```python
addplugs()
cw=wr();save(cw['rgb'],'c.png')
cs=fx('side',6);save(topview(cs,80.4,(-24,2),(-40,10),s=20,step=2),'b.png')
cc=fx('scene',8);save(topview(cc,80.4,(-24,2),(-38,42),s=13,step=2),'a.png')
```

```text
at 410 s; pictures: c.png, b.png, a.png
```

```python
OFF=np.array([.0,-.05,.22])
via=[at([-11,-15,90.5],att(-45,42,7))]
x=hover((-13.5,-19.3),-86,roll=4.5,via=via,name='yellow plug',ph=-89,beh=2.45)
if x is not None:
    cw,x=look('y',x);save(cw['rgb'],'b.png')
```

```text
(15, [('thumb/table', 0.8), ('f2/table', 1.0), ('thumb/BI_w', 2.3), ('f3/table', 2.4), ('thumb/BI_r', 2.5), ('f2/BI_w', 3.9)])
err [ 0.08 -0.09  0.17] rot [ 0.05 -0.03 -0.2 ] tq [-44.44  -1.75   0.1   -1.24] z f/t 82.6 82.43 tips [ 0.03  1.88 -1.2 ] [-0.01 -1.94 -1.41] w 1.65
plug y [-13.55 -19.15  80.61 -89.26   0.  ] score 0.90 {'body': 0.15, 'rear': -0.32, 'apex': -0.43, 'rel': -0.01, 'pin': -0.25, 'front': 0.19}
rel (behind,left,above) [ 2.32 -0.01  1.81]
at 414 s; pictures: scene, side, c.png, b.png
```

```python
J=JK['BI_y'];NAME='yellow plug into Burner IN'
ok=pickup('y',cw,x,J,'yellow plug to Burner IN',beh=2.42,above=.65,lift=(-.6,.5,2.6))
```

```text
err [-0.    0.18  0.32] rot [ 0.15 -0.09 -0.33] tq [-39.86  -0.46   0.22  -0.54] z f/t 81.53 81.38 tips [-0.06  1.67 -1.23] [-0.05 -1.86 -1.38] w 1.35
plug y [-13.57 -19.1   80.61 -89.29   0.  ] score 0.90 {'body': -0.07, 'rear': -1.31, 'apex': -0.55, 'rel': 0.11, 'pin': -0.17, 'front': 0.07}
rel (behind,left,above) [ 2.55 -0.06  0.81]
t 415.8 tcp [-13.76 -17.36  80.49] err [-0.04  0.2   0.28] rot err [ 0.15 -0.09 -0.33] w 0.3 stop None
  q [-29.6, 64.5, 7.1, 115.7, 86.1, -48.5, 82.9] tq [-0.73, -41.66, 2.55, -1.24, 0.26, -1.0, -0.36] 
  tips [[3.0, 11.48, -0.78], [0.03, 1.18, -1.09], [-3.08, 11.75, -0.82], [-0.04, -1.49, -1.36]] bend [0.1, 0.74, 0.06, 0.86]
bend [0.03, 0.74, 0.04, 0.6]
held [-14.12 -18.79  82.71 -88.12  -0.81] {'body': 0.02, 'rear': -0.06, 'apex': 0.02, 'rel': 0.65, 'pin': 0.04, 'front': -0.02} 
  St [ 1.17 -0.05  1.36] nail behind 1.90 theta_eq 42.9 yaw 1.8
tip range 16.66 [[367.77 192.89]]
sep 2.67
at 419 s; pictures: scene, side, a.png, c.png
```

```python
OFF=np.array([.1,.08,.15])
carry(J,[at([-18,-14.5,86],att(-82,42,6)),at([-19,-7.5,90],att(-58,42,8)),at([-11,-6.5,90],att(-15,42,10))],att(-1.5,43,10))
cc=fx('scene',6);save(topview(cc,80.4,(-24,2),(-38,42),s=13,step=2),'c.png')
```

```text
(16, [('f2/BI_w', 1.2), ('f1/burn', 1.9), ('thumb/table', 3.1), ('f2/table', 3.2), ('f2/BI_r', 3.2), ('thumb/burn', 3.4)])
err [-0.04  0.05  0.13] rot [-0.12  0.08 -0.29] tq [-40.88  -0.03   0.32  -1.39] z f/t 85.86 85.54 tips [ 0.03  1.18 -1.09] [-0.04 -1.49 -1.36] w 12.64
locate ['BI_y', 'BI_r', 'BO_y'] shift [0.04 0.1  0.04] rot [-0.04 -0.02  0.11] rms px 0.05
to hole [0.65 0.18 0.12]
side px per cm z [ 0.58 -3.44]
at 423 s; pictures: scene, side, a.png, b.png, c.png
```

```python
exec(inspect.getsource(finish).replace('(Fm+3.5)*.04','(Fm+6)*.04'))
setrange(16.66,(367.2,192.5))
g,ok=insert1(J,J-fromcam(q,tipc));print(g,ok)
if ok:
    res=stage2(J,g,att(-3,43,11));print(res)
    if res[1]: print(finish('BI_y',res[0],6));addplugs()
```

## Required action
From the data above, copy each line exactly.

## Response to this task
```python
addplugs()
cw=wr();save(cw['rgb'],'c.png')
cs=fx('side',6);save(topview(cs,80.4,(-24,2),(-40,10),s=20,step=2),'b.png')
cc=fx('scene',8);save(topview(cc,80.4,(-24,2),(-38,42),s=13,step=2),'a.png')
```

```text
at 410 s; pictures: c.png, b.png, a.png
```

```python
OFF=np.array([.0,-.05,.22])
via=[at([-11,-15,90.5],att(-45,42,7))]
x=hover((-13.5,-19.3),-86,roll=4.5,via=via,name='yellow plug',ph=-89,beh=2.45)
if x is not None:
    cw,x=look('y',x);save(cw['rgb'],'b.png')
```

```text
(15, [('thumb/table', 0.8), ('f2/table', 1.0), ('thumb/BI_w', 2.3), ('f3/table', 2.4), ('thumb/BI_r', 2.5), ('f2/BI_w', 3.9)])
err [ 0.08 -0.09  0.17] rot [ 0.05 -0.03 -0.2 ] tq [-44.44  -1.75   0.1   -1.24] z f/t 82.6 82.43 tips [ 0.03  1.88 -1.2 ] [-0.01 -1.94 -1.41] w 1.65
plug y [-13.55 -19.15  80.61 -89.26   0.  ] score 0.90 {'body': 0.15, 'rear': -0.32, 'apex': -0.43, 'rel': -0.01, 'pin': -0.25, 'front': 0.19}
rel (behind,left,above) [ 2.32 -0.01  1.81]
at 414 s; pictures: scene, side, c.png, b.png
```

```python
J=JK['BI_y'];NAME='yellow plug into Burner IN'
ok=pickup('y',cw,x,J,'yellow plug to Burner IN',beh=2.42,above=.65,lift=(-.6,.5,2.6))
```

```text
err [-0.    0.18  0.32] rot [ 0.15 -0.09 -0.33] tq [-39.86  -0.46   0.22  -0.54] z f/t 81.53 81.38 tips [-0.06  1.67 -1.23] [-0.05 -1.86 -1.38] w 1.35
plug y [-13.57 -19.1   80.61 -89.29   0.  ] score 0.90 {'body': -0.07, 'rear': -1.31, 'apex': -0.55, 'rel': 0.11, 'pin': -0.17, 'front': 0.07}
rel (behind,left,above) [ 2.55 -0.06  0.81]
t 415.8 tcp [-13.76 -17.36  80.49] err [-0.04  0.2   0.28] rot err [ 0.15 -0.09 -0.33] w 0.3 stop None
  q [-29.6, 64.5, 7.1, 115.7, 86.1, -48.5, 82.9] tq [-0.73, -41.66, 2.55, -1.24, 0.26, -1.0, -0.36] 
  tips [[3.0, 11.48, -0.78], [0.03, 1.18, -1.09], [-3.08, 11.75, -0.82], [-0.04, -1.49, -1.36]] bend [0.1, 0.74, 0.06, 0.86]
bend [0.03, 0.74, 0.04, 0.6]
held [-14.12 -18.79  82.71 -88.12  -0.81] {'body': 0.02, 'rear': -0.06, 'apex': 0.02, 'rel': 0.65, 'pin': 0.04, 'front': -0.02} 
  St [ 1.17 -0.05  1.36] nail behind 1.90 theta_eq 42.9 yaw 1.8
tip range 16.66 [[367.77 192.89]]
sep 2.67
at 419 s; pictures: scene, side, a.png, c.png
```

```python
OFF=np.array([.1,.08,.15])
carry(J,[at([-18,-14.5,86],att(-82,42,6)),at([-19,-7.5,90],att(-58,42,8)),at([-11,-6.5,90],att(-15,42,10))],att(-1.5,43,10))
cc=fx('scene',6);save(topview(cc,80.4,(-24,2),(-38,42),s=13,step=2),'c.png')
```

```text
(16, [('f2/BI_w', 1.2), ('f1/burn', 1.9), ('thumb/table', 3.1), ('f2/table', 3.2), ('f2/BI_r', 3.2), ('thumb/burn', 3.4)])
err [-0.04  0.05  0.13] rot [-0.12  0.08 -0.29] tq [-40.88  -0.03   0.32  -1.39] z f/t 85.86 85.54 tips [ 0.03  1.18 -1.09] [-0.04 -1.49 -1.36] w 12.64
locate ['BI_y', 'BI_r', 'BO_y'] shift [0.04 0.1  0.04] rot [-0.04 -0.02  0.11] rms px 0.05
to hole [0.65 0.18 0.12]
side px per cm z [ 0.58 -3.44]
at 423 s; pictures: scene, side, a.png, b.png, c.png
```

```python
exec(inspect.getsource(finish).replace('(Fm+3.5)*.04','(Fm+6)*.04'))
setrange(16.66,(367.2,192.5))
g,ok=insert1(J,J-fromcam(q,tipc));print(g,ok)
if ok:
    res=stage2(J,g,att(-3,43,11));print(res)
    if res[1]: print(finish('BI_y',res[0],6));addplugs()
```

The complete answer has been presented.